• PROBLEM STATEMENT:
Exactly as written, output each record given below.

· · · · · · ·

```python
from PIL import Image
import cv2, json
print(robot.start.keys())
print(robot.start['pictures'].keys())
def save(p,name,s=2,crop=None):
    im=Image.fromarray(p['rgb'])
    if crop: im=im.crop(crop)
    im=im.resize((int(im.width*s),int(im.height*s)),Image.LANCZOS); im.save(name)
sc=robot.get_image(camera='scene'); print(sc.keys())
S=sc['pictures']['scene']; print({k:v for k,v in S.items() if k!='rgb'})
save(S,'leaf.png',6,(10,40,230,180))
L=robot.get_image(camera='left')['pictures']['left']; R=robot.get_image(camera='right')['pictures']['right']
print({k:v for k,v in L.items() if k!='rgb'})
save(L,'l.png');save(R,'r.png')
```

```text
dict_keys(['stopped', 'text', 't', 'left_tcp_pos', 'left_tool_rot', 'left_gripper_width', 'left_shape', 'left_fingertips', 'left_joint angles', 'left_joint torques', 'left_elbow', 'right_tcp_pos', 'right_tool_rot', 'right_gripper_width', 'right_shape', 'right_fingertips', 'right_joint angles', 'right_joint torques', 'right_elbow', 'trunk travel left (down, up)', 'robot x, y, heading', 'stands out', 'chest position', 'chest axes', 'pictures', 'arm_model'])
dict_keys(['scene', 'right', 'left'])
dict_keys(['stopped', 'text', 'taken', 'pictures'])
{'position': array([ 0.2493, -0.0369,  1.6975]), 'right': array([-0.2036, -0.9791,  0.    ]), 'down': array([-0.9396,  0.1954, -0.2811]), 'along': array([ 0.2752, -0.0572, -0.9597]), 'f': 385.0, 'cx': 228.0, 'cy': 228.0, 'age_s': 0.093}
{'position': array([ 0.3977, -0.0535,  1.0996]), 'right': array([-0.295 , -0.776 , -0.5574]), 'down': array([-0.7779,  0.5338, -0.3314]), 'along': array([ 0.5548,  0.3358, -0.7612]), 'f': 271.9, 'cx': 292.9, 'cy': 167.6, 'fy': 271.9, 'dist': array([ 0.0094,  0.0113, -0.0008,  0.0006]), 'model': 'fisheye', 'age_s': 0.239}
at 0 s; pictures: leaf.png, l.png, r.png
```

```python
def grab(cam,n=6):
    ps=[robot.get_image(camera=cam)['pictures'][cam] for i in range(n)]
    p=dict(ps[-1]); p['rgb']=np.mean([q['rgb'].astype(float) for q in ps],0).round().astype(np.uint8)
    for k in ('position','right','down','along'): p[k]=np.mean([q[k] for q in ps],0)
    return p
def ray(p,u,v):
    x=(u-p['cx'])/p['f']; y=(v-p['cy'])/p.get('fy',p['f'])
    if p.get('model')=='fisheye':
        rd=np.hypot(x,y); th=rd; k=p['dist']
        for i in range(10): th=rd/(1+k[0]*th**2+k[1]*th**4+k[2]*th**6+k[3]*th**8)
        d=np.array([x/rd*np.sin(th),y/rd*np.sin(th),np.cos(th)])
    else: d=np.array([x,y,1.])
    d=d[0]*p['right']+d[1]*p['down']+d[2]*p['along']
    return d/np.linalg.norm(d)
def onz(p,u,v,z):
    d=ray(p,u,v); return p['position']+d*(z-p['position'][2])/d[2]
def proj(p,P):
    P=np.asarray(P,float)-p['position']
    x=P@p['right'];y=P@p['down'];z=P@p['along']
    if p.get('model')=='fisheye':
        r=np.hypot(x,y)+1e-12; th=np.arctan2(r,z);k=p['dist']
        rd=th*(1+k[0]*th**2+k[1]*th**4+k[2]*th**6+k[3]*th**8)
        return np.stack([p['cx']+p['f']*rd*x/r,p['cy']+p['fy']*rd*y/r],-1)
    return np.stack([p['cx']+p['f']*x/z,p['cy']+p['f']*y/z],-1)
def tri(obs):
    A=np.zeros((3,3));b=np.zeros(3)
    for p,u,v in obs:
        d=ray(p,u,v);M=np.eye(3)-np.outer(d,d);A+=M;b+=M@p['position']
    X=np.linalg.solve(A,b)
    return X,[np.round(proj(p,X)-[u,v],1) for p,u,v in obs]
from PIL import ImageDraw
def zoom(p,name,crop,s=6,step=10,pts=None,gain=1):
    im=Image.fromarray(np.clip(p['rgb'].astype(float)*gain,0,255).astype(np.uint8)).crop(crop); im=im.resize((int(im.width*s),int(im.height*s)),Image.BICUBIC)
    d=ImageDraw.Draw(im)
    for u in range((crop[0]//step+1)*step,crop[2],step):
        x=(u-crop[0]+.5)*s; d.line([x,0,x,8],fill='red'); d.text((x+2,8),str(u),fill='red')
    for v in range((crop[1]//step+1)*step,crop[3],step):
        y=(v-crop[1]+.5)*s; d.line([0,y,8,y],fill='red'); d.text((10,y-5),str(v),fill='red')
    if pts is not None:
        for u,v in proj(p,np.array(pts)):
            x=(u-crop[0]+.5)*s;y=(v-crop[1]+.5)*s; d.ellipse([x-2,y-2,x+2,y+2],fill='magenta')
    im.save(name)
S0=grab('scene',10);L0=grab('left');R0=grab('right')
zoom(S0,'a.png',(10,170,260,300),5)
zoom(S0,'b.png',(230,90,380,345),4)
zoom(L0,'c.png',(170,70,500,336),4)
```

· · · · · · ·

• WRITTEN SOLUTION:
```python
from PIL import Image
import cv2, json
print(robot.start.keys())
print(robot.start['pictures'].keys())
def save(p,name,s=2,crop=None):
    im=Image.fromarray(p['rgb'])
    if crop: im=im.crop(crop)
    im=im.resize((int(im.width*s),int(im.height*s)),Image.LANCZOS); im.save(name)
sc=robot.get_image(camera='scene'); print(sc.keys())
S=sc['pictures']['scene']; print({k:v for k,v in S.items() if k!='rgb'})
save(S,'leaf.png',6,(10,40,230,180))
L=robot.get_image(camera='left')['pictures']['left']; R=robot.get_image(camera='right')['pictures']['right']
print({k:v for k,v in L.items() if k!='rgb'})
save(L,'l.png');save(R,'r.png')
```

```text
dict_keys(['stopped', 'text', 't', 'left_tcp_pos', 'left_tool_rot', 'left_gripper_width', 'left_shape', 'left_fingertips', 'left_joint angles', 'left_joint torques', 'left_elbow', 'right_tcp_pos', 'right_tool_rot', 'right_gripper_width', 'right_shape', 'right_fingertips', 'right_joint angles', 'right_joint torques', 'right_elbow', 'trunk travel left (down, up)', 'robot x, y, heading', 'stands out', 'chest position', 'chest axes', 'pictures', 'arm_model'])
dict_keys(['scene', 'right', 'left'])
dict_keys(['stopped', 'text', 'taken', 'pictures'])
{'position': array([ 0.2493, -0.0369,  1.6975]), 'right': array([-0.2036, -0.9791,  0.    ]), 'down': array([-0.9396,  0.1954, -0.2811]), 'along': array([ 0.2752, -0.0572, -0.9597]), 'f': 385.0, 'cx': 228.0, 'cy': 228.0, 'age_s': 0.093}
{'position': array([ 0.3977, -0.0535,  1.0996]), 'right': array([-0.295 , -0.776 , -0.5574]), 'down': array([-0.7779,  0.5338, -0.3314]), 'along': array([ 0.5548,  0.3358, -0.7612]), 'f': 271.9, 'cx': 292.9, 'cy': 167.6, 'fy': 271.9, 'dist': array([ 0.0094,  0.0113, -0.0008,  0.0006]), 'model': 'fisheye', 'age_s': 0.239}
at 0 s; pictures: leaf.png, l.png, r.png
```

```python
def grab(cam,n=6):
    ps=[robot.get_image(camera=cam)['pictures'][cam] for i in range(n)]
    p=dict(ps[-1]); p['rgb']=np.mean([q['rgb'].astype(float) for q in ps],0).round().astype(np.uint8)
    for k in ('position','right','down','along'): p[k]=np.mean([q[k] for q in ps],0)
    return p
def ray(p,u,v):
    x=(u-p['cx'])/p['f']; y=(v-p['cy'])/p.get('fy',p['f'])
    if p.get('model')=='fisheye':
        rd=np.hypot(x,y); th=rd; k=p['dist']
        for i in range(10): th=rd/(1+k[0]*th**2+k[1]*th**4+k[2]*th**6+k[3]*th**8)
        d=np.array([x/rd*np.sin(th),y/rd*np.sin(th),np.cos(th)])
    else: d=np.array([x,y,1.])
    d=d[0]*p['right']+d[1]*p['down']+d[2]*p['along']
    return d/np.linalg.norm(d)
def onz(p,u,v,z):
    d=ray(p,u,v); return p['position']+d*(z-p['position'][2])/d[2]
def proj(p,P):
    P=np.asarray(P,float)-p['position']
    x=P@p['right'];y=P@p['down'];z=P@p['along']
    if p.get('model')=='fisheye':
        r=np.hypot(x,y)+1e-12; th=np.arctan2(r,z);k=p['dist']
        rd=th*(1+k[0]*th**2+k[1]*th**4+k[2]*th**6+k[3]*th**8)
        return np.stack([p['cx']+p['f']*rd*x/r,p['cy']+p['fy']*rd*y/r],-1)
    return np.stack([p['cx']+p['f']*x/z,p['cy']+p['f']*y/z],-1)
def tri(obs):
    A=np.zeros((3,3));b=np.zeros(3)
    for p,u,v in obs:
        d=ray(p,u,v);M=np.eye(3)-np.outer(d,d);A+=M;b+=M@p['position']
    X=np.linalg.solve(A,b)
    return X,[np.round(proj(p,X)-[u,v],1) for p,u,v in obs]
from PIL import ImageDraw
def zoom(p,name,crop,s=6,step=10,pts=None,gain=1):
    im=Image.fromarray(np.clip(p['rgb'].astype(float)*gain,0,255).astype(np.uint8)).crop(crop); im=im.resize((int(im.width*s),int(im.height*s)),Image.BICUBIC)
    d=ImageDraw.Draw(im)
    for u in range((crop[0]//step+1)*step,crop[2],step):
        x=(u-crop[0]+.5)*s; d.line([x,0,x,8],fill='red'); d.text((x+2,8),str(u),fill='red')
    for v in range((crop[1]//step+1)*step,crop[3],step):
        y=(v-crop[1]+.5)*s; d.line([0,y,8,y],fill='red'); d.text((10,y-5),str(v),fill='red')
    if pts is not None:
        for u,v in proj(p,np.array(pts)):
            x=(u-crop[0]+.5)*s;y=(v-crop[1]+.5)*s; d.ellipse([x-2,y-2,x+2,y+2],fill='magenta')
    im.save(name)
S0=grab('scene',10);L0=grab('left');R0=grab('right')
zoom(S0,'a.png',(10,170,260,300),5)
zoom(S0,'b.png',(230,90,380,345),4)
zoom(L0,'c.png',(170,70,500,336),4)
```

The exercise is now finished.